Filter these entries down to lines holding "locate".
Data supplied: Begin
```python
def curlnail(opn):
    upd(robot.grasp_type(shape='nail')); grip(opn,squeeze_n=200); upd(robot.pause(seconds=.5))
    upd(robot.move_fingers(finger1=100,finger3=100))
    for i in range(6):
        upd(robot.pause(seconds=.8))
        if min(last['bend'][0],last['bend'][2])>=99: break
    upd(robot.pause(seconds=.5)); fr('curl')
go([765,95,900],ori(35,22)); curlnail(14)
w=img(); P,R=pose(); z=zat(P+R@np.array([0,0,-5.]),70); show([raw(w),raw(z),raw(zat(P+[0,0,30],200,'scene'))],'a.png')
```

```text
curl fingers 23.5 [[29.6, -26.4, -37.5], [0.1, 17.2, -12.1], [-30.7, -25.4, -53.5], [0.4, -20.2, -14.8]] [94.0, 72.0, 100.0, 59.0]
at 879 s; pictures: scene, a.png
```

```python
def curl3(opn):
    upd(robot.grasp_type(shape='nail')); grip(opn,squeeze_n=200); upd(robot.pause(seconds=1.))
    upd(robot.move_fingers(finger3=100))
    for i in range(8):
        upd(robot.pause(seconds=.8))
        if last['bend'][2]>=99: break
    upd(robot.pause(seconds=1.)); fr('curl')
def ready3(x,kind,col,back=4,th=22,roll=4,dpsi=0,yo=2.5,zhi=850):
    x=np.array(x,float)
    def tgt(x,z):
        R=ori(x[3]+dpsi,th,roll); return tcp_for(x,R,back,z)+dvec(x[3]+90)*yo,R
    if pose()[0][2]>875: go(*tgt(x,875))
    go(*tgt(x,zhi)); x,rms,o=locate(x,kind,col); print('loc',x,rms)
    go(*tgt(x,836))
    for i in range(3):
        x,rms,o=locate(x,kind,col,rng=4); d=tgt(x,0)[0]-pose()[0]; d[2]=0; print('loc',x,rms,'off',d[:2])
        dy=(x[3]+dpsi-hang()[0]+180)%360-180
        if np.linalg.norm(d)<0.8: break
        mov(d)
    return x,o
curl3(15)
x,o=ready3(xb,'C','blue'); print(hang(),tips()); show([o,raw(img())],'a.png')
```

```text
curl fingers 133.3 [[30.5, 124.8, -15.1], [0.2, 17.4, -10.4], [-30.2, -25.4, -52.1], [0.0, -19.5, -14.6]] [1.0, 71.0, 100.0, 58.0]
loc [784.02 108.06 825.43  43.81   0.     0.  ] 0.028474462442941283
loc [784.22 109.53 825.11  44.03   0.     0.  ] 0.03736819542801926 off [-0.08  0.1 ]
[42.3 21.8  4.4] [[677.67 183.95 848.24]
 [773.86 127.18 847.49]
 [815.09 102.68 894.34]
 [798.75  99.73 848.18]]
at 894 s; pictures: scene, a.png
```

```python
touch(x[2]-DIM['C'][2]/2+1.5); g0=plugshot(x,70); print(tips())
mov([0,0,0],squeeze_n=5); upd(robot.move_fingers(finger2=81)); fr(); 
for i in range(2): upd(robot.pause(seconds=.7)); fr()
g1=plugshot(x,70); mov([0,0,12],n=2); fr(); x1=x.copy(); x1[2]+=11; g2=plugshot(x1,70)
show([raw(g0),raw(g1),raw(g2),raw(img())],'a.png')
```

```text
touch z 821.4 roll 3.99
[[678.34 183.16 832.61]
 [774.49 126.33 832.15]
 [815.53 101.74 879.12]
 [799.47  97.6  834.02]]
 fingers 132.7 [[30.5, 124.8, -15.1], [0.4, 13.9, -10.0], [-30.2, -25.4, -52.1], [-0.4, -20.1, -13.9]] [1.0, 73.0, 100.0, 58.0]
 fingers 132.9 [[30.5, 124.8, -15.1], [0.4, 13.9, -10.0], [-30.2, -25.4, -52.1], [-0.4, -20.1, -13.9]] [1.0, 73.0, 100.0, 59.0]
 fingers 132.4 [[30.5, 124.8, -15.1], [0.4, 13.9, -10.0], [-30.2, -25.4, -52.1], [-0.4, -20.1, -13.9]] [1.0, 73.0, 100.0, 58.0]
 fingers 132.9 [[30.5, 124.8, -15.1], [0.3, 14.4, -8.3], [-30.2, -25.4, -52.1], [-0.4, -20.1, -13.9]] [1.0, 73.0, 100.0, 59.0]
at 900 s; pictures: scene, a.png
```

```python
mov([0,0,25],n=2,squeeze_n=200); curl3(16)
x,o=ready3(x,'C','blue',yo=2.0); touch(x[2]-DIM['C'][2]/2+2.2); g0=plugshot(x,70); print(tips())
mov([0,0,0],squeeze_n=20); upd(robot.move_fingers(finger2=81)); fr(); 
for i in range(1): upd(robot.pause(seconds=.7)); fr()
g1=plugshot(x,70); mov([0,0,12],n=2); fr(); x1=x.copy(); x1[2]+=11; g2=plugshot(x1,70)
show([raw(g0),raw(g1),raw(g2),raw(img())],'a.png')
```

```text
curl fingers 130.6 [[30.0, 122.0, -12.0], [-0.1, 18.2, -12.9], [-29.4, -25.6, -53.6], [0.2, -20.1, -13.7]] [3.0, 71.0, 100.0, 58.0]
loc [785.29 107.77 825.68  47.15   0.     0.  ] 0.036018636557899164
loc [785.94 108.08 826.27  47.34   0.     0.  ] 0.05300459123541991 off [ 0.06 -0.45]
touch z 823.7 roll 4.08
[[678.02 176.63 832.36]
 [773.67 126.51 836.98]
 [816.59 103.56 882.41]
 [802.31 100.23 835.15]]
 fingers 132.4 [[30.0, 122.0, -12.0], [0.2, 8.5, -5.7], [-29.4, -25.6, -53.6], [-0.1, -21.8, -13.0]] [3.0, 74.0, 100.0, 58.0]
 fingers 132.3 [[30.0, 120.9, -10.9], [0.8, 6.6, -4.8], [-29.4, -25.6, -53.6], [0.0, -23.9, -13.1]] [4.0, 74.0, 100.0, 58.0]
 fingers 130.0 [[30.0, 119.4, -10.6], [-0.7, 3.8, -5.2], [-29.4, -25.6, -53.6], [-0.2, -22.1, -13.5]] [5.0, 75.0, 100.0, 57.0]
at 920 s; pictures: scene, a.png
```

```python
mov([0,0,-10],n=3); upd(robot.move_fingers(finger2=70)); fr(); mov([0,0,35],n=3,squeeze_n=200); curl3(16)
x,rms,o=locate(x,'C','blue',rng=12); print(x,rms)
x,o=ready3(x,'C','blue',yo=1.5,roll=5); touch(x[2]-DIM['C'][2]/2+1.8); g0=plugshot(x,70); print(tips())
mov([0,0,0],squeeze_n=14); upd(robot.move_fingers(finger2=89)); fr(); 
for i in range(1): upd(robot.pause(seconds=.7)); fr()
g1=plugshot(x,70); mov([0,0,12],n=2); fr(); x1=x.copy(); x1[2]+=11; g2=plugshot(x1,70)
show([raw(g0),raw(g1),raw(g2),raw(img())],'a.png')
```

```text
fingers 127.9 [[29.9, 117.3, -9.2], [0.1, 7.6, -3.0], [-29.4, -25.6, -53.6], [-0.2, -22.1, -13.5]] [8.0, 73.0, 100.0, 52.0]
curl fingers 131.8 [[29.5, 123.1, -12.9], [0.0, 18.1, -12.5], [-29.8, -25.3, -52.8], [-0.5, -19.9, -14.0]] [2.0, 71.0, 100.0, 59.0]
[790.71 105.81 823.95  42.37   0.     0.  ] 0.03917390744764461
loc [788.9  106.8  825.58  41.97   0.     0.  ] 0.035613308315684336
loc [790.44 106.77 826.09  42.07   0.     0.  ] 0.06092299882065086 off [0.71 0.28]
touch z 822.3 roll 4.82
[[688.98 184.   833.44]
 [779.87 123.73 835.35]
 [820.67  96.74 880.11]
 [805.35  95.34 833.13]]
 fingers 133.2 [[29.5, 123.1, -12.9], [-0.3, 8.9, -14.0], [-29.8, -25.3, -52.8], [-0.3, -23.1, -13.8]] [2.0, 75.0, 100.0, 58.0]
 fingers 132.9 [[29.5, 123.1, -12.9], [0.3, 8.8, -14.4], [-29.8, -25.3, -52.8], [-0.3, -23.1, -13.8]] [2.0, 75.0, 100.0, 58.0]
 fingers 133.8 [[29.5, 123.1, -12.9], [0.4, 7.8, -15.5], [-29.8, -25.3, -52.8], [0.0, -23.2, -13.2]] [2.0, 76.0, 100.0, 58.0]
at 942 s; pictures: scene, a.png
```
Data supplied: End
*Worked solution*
    go(*tgt(x,zhi)); x,rms,o=locate(x,kind,col); print('loc',x,rms)
        x,rms,o=locate(x,kind,col,rng=4); d=tgt(x,0)[0]-pose()[0]; d[2]=0; print('loc',x,rms,'off',d[:2])
x,rms,o=locate(x,'C','blue',rng=12); print(x,rms)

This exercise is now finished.